Back in 1997 Gregory Bresiger penned a piece for the Free Market tearing apart the notion of "socially responsible investing" (SRI). Managers focused on social issues instead of profits will perform poorly as resources are diverted to unproductive uses. Bresiger looked to close the argument with this seemingly absurd proposition:
But SRI funds do point the way to solving a myriad of political debates in this country. Whenever a politician suggests a new tax, mandate, or regulation on business, let's first try it out on one of these "Socially Responsible" companies, purely on a voluntary basis. Let it pay higher taxes, insurance premiums, and wages, while adopting ever more rigid quotas and union rules. Then we can watch what happens to its stock price relative to everyone else's. Any takers?
More than a decade later there are takers. The Wall Street Journal reports that in seven states companies can register as benefit corporations, allowing the firms to pursue social and environmental goals without the worry of shareholders suing them for not maximizing shareholder value.

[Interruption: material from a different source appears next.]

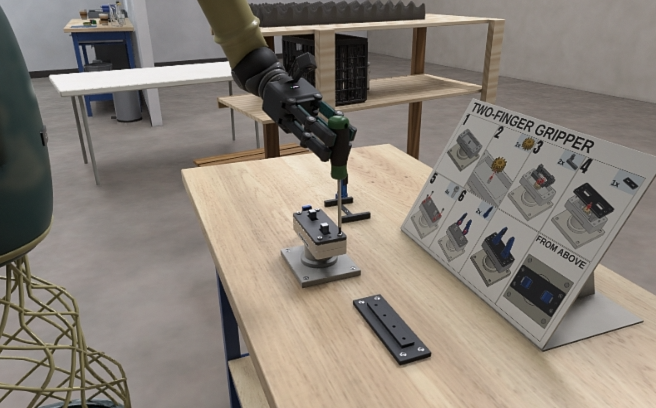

These corporate charters aren't tax exempt or nonprofit. Companies choosing to be benefit corporations pay Uncle Sam like any other for-profit company, but have the prerogative to make profits an afterthought.

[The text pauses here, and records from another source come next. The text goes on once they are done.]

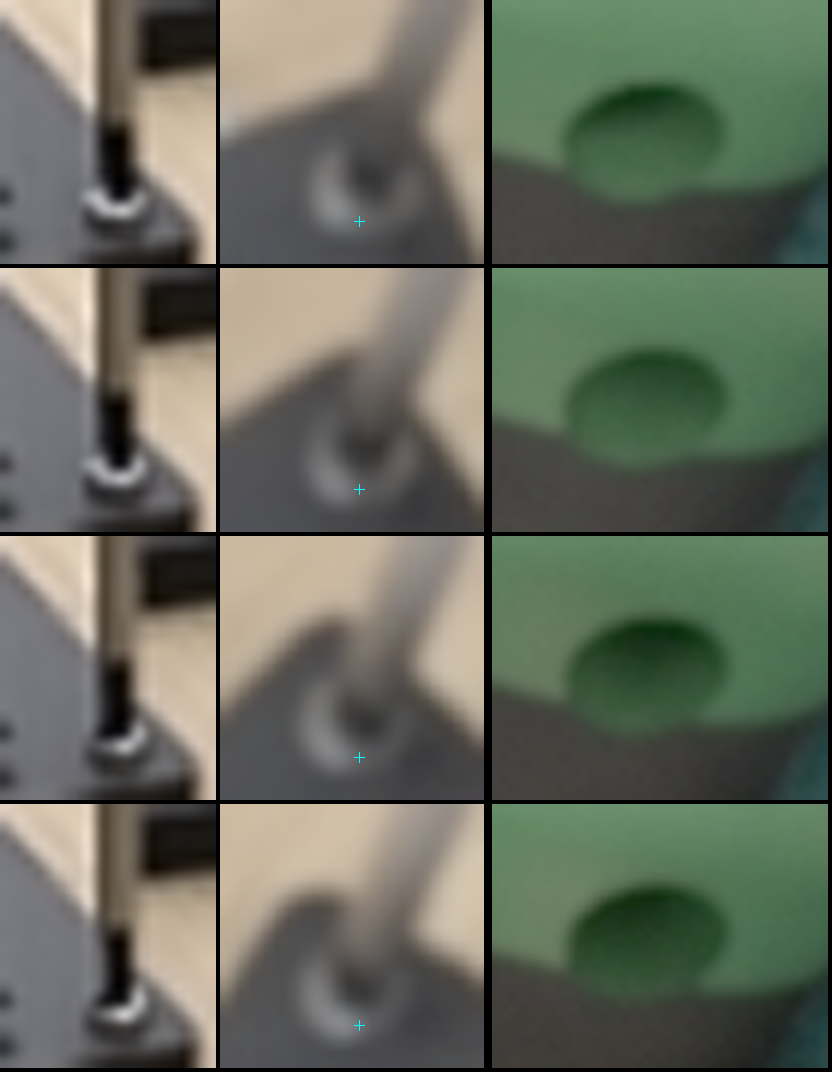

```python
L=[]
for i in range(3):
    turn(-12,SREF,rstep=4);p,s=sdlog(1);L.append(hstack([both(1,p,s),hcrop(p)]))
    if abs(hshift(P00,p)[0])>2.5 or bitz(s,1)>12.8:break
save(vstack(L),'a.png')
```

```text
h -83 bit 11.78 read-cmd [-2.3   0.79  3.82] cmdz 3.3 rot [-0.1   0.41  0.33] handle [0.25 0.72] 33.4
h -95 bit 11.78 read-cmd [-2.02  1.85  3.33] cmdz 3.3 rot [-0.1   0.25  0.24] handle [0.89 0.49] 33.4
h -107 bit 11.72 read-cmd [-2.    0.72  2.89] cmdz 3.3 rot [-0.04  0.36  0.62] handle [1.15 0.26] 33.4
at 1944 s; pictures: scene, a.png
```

Casey Sheahan, chief executive of outdoor-apparel company Patagonia Inc., changed his company's charter right away, believing that his company's shareholder value should take a backseat to the common good.

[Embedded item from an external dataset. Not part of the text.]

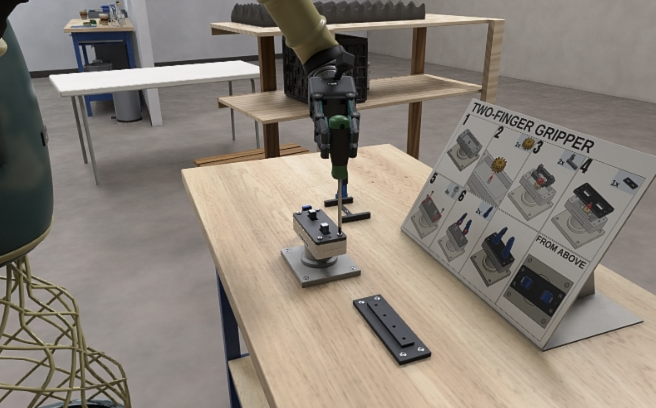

Jeff Furman, a Ben & Jerry's director since the 1980s and its current chairman, told the WSJ that had the socially conscious ice-cream maker been a benefit corporation back in 2000, they would have never sold out to Unilever PLC.
Ben Cohen and Jerry Greenfield are the stuff of legend for turning an initial $12,000 investment in an ice-cream store, located in a renovated gas station, into an ice-cream juggernaut the two sold 22 years later for over $300 million.